Il campo diventa come una tela d'arte dei Kovacic
Lo sport è una forma d’arte. Quando nasce un fuoriclasse, quando emerge un talento, si cerca sempre un termine paragone, un riferimento. La crescita di Mateo Kovacic è sempre stata accompagnata da paragoni molto impegnativi ma anche giustificati visto quello che ha già fatto vedere. Avvicinato per caratteristiche a Luka Modric, trasferitosi la scorsa estate dal Tottenham al Real Madrid, accostato a Robert Prosinecki e a Zvonimir Boban, che proprio in queste ultime ore si è complimentato con l’Inter per questo acquisto.
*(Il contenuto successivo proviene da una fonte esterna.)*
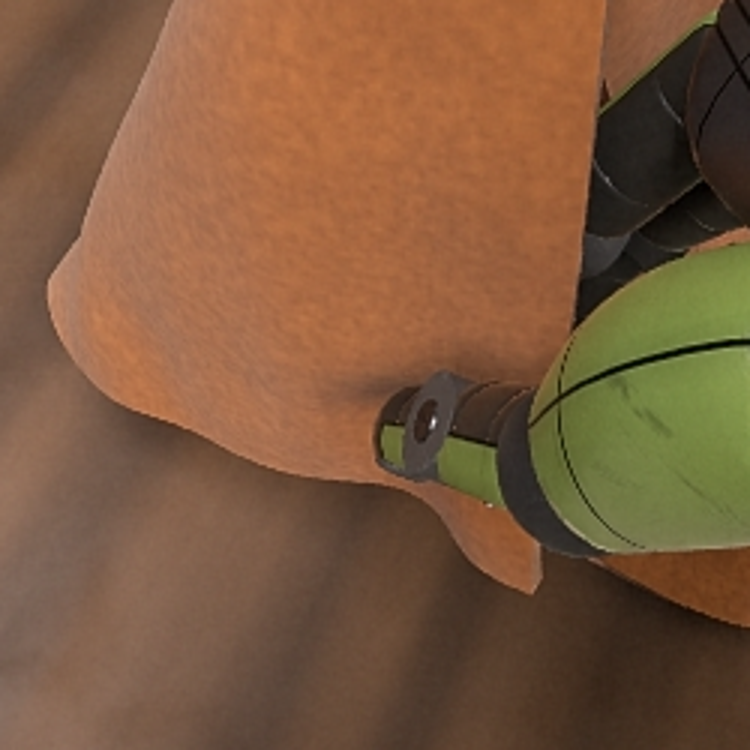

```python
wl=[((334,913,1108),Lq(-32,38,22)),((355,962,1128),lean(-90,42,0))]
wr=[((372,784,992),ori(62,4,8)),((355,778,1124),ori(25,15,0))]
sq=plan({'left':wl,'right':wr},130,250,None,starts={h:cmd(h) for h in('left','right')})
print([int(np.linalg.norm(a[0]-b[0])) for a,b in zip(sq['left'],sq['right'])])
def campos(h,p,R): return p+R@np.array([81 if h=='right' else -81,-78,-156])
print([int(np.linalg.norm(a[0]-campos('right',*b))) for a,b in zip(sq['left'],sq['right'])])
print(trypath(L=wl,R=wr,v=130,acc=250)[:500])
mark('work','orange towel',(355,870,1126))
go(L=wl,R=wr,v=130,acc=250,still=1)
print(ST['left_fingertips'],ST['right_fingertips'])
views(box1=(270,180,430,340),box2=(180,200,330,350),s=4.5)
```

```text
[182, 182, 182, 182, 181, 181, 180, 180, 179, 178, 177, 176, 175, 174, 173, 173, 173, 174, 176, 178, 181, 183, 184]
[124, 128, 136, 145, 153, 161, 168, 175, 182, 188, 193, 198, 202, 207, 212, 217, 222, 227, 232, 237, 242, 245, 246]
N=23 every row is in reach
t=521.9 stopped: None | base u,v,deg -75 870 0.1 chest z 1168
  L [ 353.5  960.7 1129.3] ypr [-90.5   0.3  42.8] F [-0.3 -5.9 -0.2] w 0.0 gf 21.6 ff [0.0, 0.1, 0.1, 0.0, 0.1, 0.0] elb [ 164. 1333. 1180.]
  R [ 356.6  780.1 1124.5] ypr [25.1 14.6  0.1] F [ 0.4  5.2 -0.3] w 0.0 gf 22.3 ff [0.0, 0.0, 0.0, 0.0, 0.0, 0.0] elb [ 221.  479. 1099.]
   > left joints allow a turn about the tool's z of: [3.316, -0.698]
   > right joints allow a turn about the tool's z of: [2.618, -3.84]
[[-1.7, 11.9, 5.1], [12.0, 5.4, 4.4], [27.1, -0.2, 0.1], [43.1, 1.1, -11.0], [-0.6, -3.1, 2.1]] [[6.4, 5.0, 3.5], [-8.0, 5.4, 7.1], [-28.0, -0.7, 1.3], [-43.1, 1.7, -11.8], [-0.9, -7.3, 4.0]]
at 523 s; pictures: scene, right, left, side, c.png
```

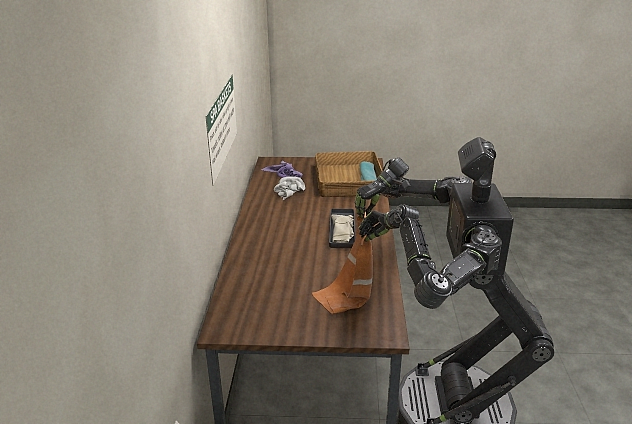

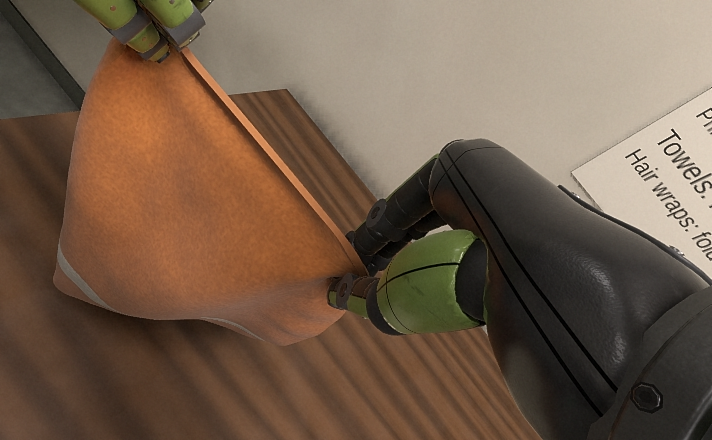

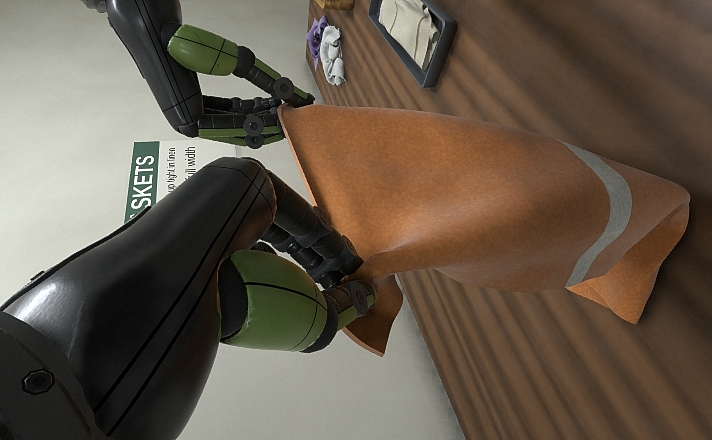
Mateo potrebbe anche assomigliare al connazionale Mijo. Perché no? Ambedue fanno Kovacic di cognome. Il primo è del 1994: disegna, inventa e colora in campo. Il secondo è del 1935 e lo fa sulla tela. Un calciatore e un pittore. In fondo non sono due mondi così lontani. Il primo usa i piedi per creare capolavori, il secondo usa le mani. Con l’identico fine ultimo: l’ammirazione, la passione, lo stupore del pubblico, di chi guarda. Si possono trasmettere messaggi in mille modi agli altri, basta seguire la propria passione, i due Kovacic usano due mezzi diversi.
Mateo salta l’uomo, punta la porta, dribbla, passa. scatenando stupore e meraviglia col pallone, Mijo osserva, contempla, dipinge, scatenando forti stati emotivi col pennello. Sono due naïf, i Kovacic. Quell’arte creata da artisti che non hanno frequentato accademie o scuole, caratterizzata da mancanza di elementi che si possono riscontrare nell'arte degli artisti comuni. Sono due fuori schema, quello che esprimono è nato dentro di loro e con loro. Il numero 10 sulle spalle vuole dire questo. Cercare la bellezza. Non di solo cibo e vino vive l’uomo.